Jonathan Anderson channels Lynda Benglis in sculptural Dior couture show
Taylor Swift wedding buzz gave Dior $15 million in media impact value, but Jonathan Anderson answered with Lynda Benglis-inspired silver lamé and bow-draped couture.

Jonathan Anderson used his second haute couture outing for Dior at the Musée Rodin in Paris to turn away from house romance and toward art-world sculpture. The collection was built from silver lamé, metallic fabric and dramatic drape, with couture that felt polished, reflective and far less interested in sweetness than in shape.

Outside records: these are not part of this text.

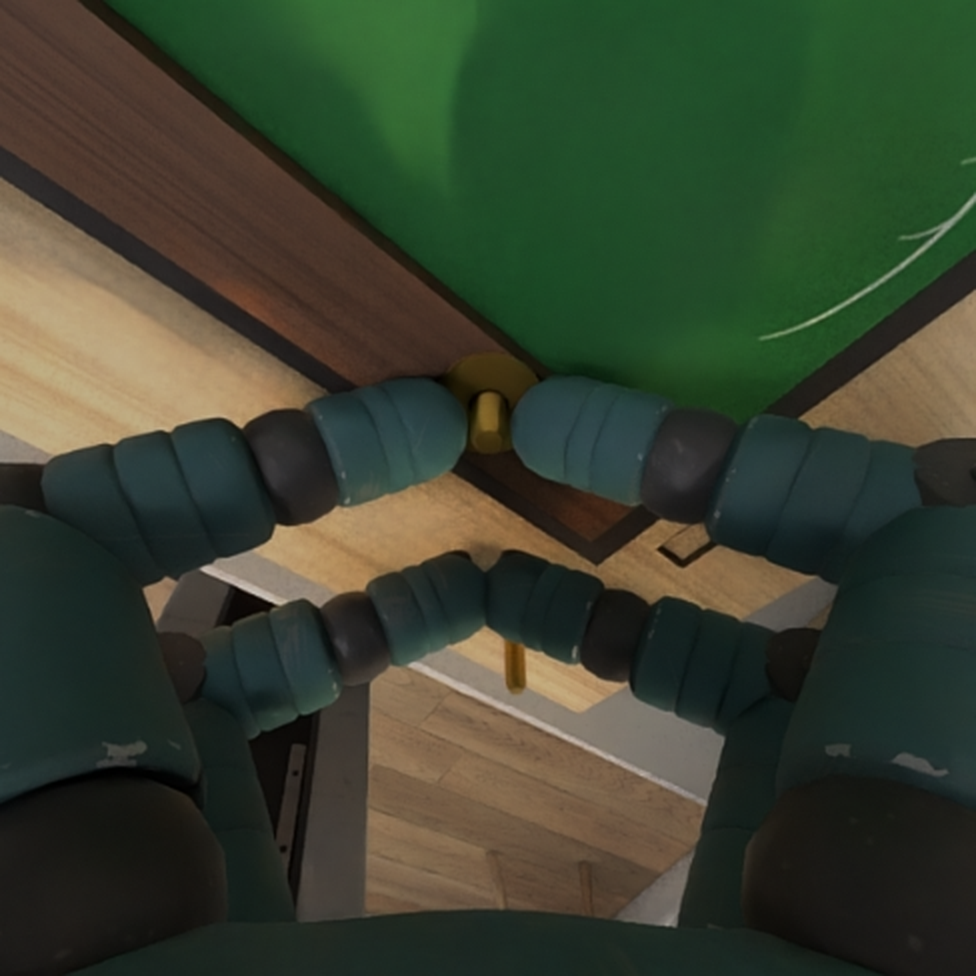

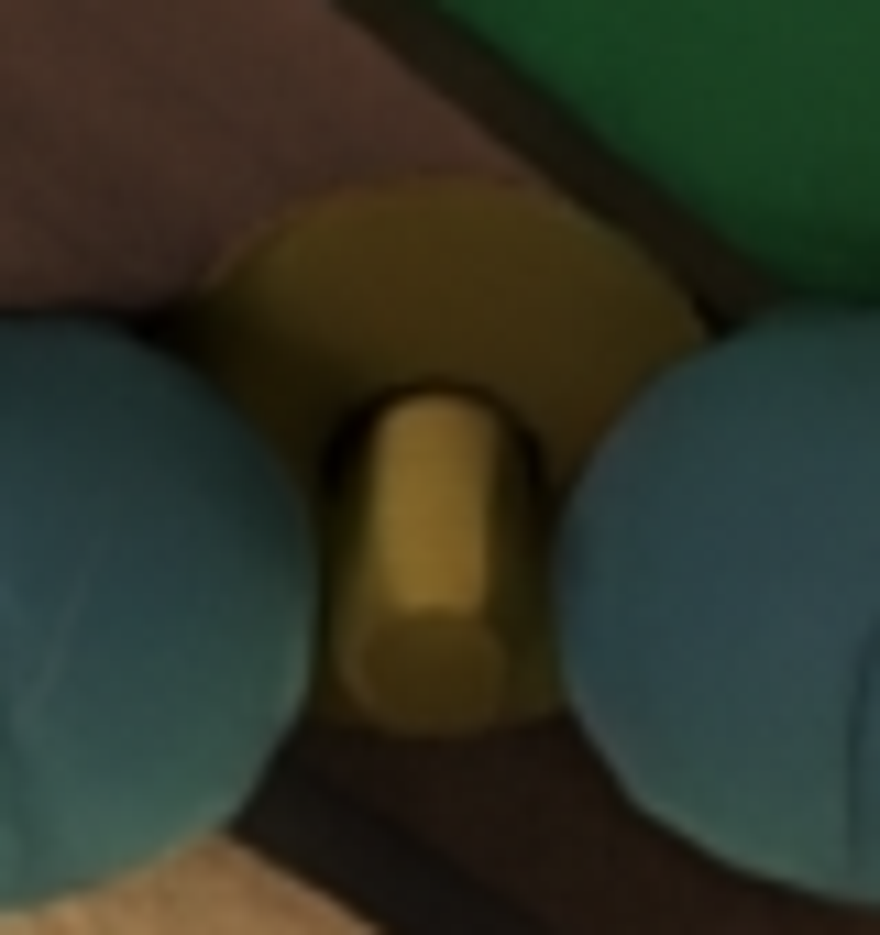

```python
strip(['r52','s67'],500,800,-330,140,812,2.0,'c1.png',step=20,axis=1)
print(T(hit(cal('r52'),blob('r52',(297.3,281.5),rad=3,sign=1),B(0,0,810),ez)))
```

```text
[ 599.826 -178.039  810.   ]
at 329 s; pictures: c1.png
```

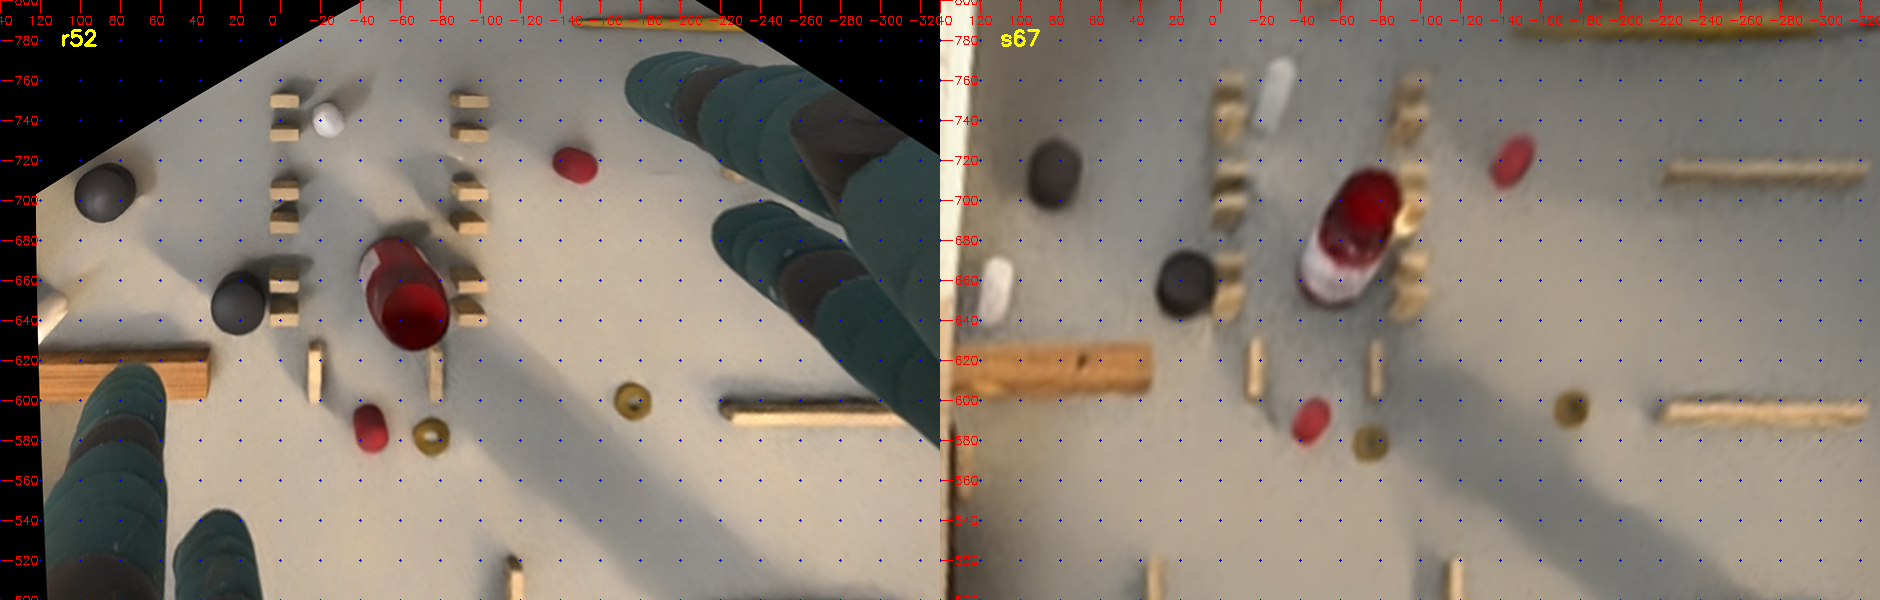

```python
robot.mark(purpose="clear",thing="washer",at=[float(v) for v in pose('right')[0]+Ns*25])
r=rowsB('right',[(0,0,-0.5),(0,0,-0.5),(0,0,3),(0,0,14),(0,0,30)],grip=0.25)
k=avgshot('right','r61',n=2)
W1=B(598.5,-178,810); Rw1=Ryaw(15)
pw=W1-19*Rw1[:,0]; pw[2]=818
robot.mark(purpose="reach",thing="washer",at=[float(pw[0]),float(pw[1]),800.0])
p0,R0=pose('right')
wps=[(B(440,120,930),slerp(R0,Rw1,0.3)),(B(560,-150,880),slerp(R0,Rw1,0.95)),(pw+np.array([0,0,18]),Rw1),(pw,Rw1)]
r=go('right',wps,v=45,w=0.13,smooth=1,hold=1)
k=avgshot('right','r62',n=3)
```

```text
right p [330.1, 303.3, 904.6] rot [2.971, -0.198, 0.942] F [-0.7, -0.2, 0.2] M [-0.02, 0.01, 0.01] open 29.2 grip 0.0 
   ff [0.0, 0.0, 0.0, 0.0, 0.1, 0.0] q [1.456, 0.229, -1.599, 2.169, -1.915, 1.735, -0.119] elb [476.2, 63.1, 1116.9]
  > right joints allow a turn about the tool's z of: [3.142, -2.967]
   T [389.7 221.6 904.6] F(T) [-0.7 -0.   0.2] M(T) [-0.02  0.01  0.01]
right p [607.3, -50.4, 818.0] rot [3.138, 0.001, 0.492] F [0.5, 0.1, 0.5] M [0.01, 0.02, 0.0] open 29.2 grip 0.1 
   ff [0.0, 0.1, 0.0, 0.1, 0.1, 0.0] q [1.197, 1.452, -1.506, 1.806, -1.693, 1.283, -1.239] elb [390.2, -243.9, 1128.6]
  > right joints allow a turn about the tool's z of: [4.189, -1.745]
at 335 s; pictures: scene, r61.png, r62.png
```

The July 6 show arrived three days after Taylor Swift and Travis Kelce’s wedding became the latest global fashion obsession, and the online and social-media attention generated $15 million in media impact value for Dior over the July Fourth weekend, a figure tracked by Launchmetrics. Anderson called it “a big honor” to dress Swift and said he and Swift had become “very good friends,” but he quickly returned to the woman who set the tone for the collection: Lynda Benglis.
Anderson called Benglis a genius, and this show made clear why he keeps returning to her work. The U.S. artist’s experiments with beeswax, latex, porcelain and fans were translated into couture through silver netting, metallic fabric, chiffon and micro-plissé organza, then tightened with hand-pleated techniques that gave the clothes volume without blunting their precision.
The most direct translation came in a silver lamé dress that reimagined Benglis’s pleated metallic “Goliath” sculpture as a bow-draped form. At Loewe, Anderson commissioned jewelry, placed her metal sculptures on the runway and cast her in a campaign, and that relationship now carries into Dior’s accessories. Several bags in the show carried Benglis collaborations, alongside new pieces such as the Dior Cigale and Dior Bow, pushing the sculptural language beyond dresses and into the objects that often shape how a collection lands in the real world.